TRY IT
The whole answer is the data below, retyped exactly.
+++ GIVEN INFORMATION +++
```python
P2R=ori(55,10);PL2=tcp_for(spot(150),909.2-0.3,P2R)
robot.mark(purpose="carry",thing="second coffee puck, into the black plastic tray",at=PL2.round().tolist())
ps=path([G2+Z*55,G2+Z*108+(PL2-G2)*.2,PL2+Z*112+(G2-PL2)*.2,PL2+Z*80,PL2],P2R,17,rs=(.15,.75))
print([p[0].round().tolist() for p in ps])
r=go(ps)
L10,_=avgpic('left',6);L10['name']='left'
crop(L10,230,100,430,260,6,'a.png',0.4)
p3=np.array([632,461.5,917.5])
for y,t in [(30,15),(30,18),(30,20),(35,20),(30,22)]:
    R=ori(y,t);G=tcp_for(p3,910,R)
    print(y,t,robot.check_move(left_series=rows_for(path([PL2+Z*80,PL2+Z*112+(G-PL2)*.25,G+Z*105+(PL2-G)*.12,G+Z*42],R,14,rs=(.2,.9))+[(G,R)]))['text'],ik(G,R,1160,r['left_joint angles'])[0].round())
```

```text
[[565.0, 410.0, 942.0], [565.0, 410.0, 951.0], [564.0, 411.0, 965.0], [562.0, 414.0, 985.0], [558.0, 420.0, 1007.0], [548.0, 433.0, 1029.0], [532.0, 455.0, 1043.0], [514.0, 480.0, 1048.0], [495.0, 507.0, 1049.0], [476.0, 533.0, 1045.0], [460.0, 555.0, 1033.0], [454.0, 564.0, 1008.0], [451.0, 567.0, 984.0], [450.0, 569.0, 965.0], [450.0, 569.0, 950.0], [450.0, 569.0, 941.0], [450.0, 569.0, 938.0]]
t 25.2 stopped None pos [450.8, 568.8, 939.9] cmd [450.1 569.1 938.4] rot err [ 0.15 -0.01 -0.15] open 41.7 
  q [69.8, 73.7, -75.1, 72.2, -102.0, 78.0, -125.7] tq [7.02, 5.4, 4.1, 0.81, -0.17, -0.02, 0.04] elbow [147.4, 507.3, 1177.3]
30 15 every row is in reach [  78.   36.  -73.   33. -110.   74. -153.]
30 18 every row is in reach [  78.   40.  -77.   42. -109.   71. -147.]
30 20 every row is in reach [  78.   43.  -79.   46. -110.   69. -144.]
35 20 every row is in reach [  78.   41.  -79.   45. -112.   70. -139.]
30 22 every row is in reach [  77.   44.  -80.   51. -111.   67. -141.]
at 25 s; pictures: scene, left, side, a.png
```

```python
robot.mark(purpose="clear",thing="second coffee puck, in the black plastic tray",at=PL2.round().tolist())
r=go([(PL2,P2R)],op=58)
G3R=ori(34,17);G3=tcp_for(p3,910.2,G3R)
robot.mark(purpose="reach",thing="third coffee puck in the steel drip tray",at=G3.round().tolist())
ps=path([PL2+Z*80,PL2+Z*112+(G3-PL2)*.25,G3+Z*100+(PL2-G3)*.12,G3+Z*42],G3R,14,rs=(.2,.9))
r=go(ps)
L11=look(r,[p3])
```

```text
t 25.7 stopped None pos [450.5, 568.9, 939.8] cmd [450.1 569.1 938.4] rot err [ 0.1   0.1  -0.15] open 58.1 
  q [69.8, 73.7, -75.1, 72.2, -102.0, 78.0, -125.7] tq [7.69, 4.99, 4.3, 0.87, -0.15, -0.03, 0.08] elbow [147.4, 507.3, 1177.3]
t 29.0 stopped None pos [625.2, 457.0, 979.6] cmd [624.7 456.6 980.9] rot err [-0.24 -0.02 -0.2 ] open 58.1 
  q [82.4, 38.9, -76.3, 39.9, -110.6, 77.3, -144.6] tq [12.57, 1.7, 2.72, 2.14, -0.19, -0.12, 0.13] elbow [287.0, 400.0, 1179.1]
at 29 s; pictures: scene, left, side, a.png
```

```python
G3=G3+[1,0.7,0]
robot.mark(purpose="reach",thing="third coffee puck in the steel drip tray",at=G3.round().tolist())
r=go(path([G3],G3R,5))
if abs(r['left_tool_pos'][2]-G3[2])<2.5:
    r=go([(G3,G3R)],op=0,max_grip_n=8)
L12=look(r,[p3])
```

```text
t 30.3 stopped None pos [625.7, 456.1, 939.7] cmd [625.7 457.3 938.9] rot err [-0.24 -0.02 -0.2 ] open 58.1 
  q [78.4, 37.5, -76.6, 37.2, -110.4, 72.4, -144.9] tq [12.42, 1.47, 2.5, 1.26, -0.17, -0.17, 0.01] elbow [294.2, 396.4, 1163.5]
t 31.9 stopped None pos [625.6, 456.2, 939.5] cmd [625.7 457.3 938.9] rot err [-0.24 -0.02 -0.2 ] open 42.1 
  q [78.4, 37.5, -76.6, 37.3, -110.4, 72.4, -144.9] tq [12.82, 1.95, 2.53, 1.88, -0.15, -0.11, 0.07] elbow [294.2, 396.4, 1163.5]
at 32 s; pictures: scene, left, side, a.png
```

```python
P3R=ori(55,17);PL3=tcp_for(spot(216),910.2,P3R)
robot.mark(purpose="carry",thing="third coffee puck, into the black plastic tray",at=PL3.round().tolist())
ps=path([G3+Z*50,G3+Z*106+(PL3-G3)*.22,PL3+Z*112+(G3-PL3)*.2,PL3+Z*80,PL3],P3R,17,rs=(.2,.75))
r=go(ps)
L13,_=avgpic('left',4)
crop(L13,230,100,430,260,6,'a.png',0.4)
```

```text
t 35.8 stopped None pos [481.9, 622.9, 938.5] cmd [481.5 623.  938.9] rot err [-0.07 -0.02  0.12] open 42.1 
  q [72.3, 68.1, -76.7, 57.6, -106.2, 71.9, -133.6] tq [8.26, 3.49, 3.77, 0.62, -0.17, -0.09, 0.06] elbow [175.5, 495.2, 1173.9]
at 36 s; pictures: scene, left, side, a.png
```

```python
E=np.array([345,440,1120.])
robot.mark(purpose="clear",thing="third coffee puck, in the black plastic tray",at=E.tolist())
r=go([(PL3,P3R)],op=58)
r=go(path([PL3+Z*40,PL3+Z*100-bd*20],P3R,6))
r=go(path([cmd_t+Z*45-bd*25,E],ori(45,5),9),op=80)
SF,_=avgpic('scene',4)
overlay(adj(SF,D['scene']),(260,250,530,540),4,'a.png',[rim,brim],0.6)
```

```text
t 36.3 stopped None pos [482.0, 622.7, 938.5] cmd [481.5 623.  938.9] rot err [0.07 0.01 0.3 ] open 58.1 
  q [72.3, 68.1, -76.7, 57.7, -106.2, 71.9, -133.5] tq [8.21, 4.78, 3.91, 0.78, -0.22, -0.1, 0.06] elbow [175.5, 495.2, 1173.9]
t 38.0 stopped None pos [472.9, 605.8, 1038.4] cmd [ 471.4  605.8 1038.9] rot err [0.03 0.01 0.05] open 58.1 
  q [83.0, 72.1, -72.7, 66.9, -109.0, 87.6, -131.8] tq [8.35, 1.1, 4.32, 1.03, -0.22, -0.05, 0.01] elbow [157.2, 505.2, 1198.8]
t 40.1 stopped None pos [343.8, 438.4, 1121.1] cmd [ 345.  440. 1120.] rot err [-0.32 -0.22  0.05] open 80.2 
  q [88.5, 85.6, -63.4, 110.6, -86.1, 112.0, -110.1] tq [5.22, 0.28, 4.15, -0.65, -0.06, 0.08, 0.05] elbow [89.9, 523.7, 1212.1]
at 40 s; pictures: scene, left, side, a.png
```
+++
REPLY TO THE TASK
```python
P2R=ori(55,10);PL2=tcp_for(spot(150),909.2-0.3,P2R)
robot.mark(purpose="carry",thing="second coffee puck, into the black plastic tray",at=PL2.round().tolist())
ps=path([G2+Z*55,G2+Z*108+(PL2-G2)*.2,PL2+Z*112+(G2-PL2)*.2,PL2+Z*80,PL2],P2R,17,rs=(.15,.75))
print([p[0].round().tolist() for p in ps])
r=go(ps)
L10,_=avgpic('left',6);L10['name']='left'
crop(L10,230,100,430,260,6,'a.png',0.4)
p3=np.array([632,461.5,917.5])
for y,t in [(30,15),(30,18),(30,20),(35,20),(30,22)]:
    R=ori(y,t);G=tcp_for(p3,910,R)
    print(y,t,robot.check_move(left_series=rows_for(path([PL2+Z*80,PL2+Z*112+(G-PL2)*.25,G+Z*105+(PL2-G)*.12,G+Z*42],R,14,rs=(.2,.9))+[(G,R)]))['text'],ik(G,R,1160,r['left_joint angles'])[0].round())
```

```text
[[565.0, 410.0, 942.0], [565.0, 410.0, 951.0], [564.0, 411.0, 965.0], [562.0, 414.0, 985.0], [558.0, 420.0, 1007.0], [548.0, 433.0, 1029.0], [532.0, 455.0, 1043.0], [514.0, 480.0, 1048.0], [495.0, 507.0, 1049.0], [476.0, 533.0, 1045.0], [460.0, 555.0, 1033.0], [454.0, 564.0, 1008.0], [451.0, 567.0, 984.0], [450.0, 569.0, 965.0], [450.0, 569.0, 950.0], [450.0, 569.0, 941.0], [450.0, 569.0, 938.0]]
t 25.2 stopped None pos [450.8, 568.8, 939.9] cmd [450.1 569.1 938.4] rot err [ 0.15 -0.01 -0.15] open 41.7 
  q [69.8, 73.7, -75.1, 72.2, -102.0, 78.0, -125.7] tq [7.02, 5.4, 4.1, 0.81, -0.17, -0.02, 0.04] elbow [147.4, 507.3, 1177.3]
30 15 every row is in reach [  78.   36.  -73.   33. -110.   74. -153.]
30 18 every row is in reach [  78.   40.  -77.   42. -109.   71. -147.]
30 20 every row is in reach [  78.   43.  -79.   46. -110.   69. -144.]
35 20 every row is in reach [  78.   41.  -79.   45. -112.   70. -139.]
30 22 every row is in reach [  77.   44.  -80.   51. -111.   67. -141.]
at 25 s; pictures: scene, left, side, a.png
```

```python
robot.mark(purpose="clear",thing="second coffee puck, in the black plastic tray",at=PL2.round().tolist())
r=go([(PL2,P2R)],op=58)
G3R=ori(34,17);G3=tcp_for(p3,910.2,G3R)
robot.mark(purpose="reach",thing="third coffee puck in the steel drip tray",at=G3.round().tolist())
ps=path([PL2+Z*80,PL2+Z*112+(G3-PL2)*.25,G3+Z*100+(PL2-G3)*.12,G3+Z*42],G3R,14,rs=(.2,.9))
r=go(ps)
L11=look(r,[p3])
```

```text
t 25.7 stopped None pos [450.5, 568.9, 939.8] cmd [450.1 569.1 938.4] rot err [ 0.1   0.1  -0.15] open 58.1 
  q [69.8, 73.7, -75.1, 72.2, -102.0, 78.0, -125.7] tq [7.69, 4.99, 4.3, 0.87, -0.15, -0.03, 0.08] elbow [147.4, 507.3, 1177.3]
t 29.0 stopped None pos [625.2, 457.0, 979.6] cmd [624.7 456.6 980.9] rot err [-0.24 -0.02 -0.2 ] open 58.1 
  q [82.4, 38.9, -76.3, 39.9, -110.6, 77.3, -144.6] tq [12.57, 1.7, 2.72, 2.14, -0.19, -0.12, 0.13] elbow [287.0, 400.0, 1179.1]
at 29 s; pictures: scene, left, side, a.png
```

```python
G3=G3+[1,0.7,0]
robot.mark(purpose="reach",thing="third coffee puck in the steel drip tray",at=G3.round().tolist())
r=go(path([G3],G3R,5))
if abs(r['left_tool_pos'][2]-G3[2])<2.5:
    r=go([(G3,G3R)],op=0,max_grip_n=8)
L12=look(r,[p3])
```

```text
t 30.3 stopped None pos [625.7, 456.1, 939.7] cmd [625.7 457.3 938.9] rot err [-0.24 -0.02 -0.2 ] open 58.1 
  q [78.4, 37.5, -76.6, 37.2, -110.4, 72.4, -144.9] tq [12.42, 1.47, 2.5, 1.26, -0.17, -0.17, 0.01] elbow [294.2, 396.4, 1163.5]
t 31.9 stopped None pos [625.6, 456.2, 939.5] cmd [625.7 457.3 938.9] rot err [-0.24 -0.02 -0.2 ] open 42.1 
  q [78.4, 37.5, -76.6, 37.3, -110.4, 72.4, -144.9] tq [12.82, 1.95, 2.53, 1.88, -0.15, -0.11, 0.07] elbow [294.2, 396.4, 1163.5]
at 32 s; pictures: scene, left, side, a.png
```

```python
P3R=ori(55,17);PL3=tcp_for(spot(216),910.2,P3R)
robot.mark(purpose="carry",thing="third coffee puck, into the black plastic tray",at=PL3.round().tolist())
ps=path([G3+Z*50,G3+Z*106+(PL3-G3)*.22,PL3+Z*112+(G3-PL3)*.2,PL3+Z*80,PL3],P3R,17,rs=(.2,.75))
r=go(ps)
L13,_=avgpic('left',4)
crop(L13,230,100,430,260,6,'a.png',0.4)
```

```text
t 35.8 stopped None pos [481.9, 622.9, 938.5] cmd [481.5 623.  938.9] rot err [-0.07 -0.02  0.12] open 42.1 
  q [72.3, 68.1, -76.7, 57.6, -106.2, 71.9, -133.6] tq [8.26, 3.49, 3.77, 0.62, -0.17, -0.09, 0.06] elbow [175.5, 495.2, 1173.9]
at 36 s; pictures: scene, left, side, a.png
```

```python
E=np.array([345,440,1120.])
robot.mark(purpose="clear",thing="third coffee puck, in the black plastic tray",at=E.tolist())
r=go([(PL3,P3R)],op=58)
r=go(path([PL3+Z*40,PL3+Z*100-bd*20],P3R,6))
r=go(path([cmd_t+Z*45-bd*25,E],ori(45,5),9),op=80)
SF,_=avgpic('scene',4)
overlay(adj(SF,D['scene']),(260,250,530,540),4,'a.png',[rim,brim],0.6)
```

```text
t 36.3 stopped None pos [482.0, 622.7, 938.5] cmd [481.5 623.  938.9] rot err [0.07 0.01 0.3 ] open 58.1 
  q [72.3, 68.1, -76.7, 57.7, -106.2, 71.9, -133.5] tq [8.21, 4.78, 3.91, 0.78, -0.22, -0.1, 0.06] elbow [175.5, 495.2, 1173.9]
t 38.0 stopped None pos [472.9, 605.8, 1038.4] cmd [ 471.4  605.8 1038.9] rot err [0.03 0.01 0.05] open 58.1 
  q [83.0, 72.1, -72.7, 66.9, -109.0, 87.6, -131.8] tq [8.35, 1.1, 4.32, 1.03, -0.22, -0.05, 0.01] elbow [157.2, 505.2, 1198.8]
t 40.1 stopped None pos [343.8, 438.4, 1121.1] cmd [ 345.  440. 1120.] rot err [-0.32 -0.22  0.05] open 80.2 
  q [88.5, 85.6, -63.4, 110.6, -86.1, 112.0, -110.1] tq [5.22, 0.28, 4.15, -0.65, -0.06, 0.08, 0.05] elbow [89.9, 523.7, 1212.1]
at 40 s; pictures: scene, left, side, a.png
```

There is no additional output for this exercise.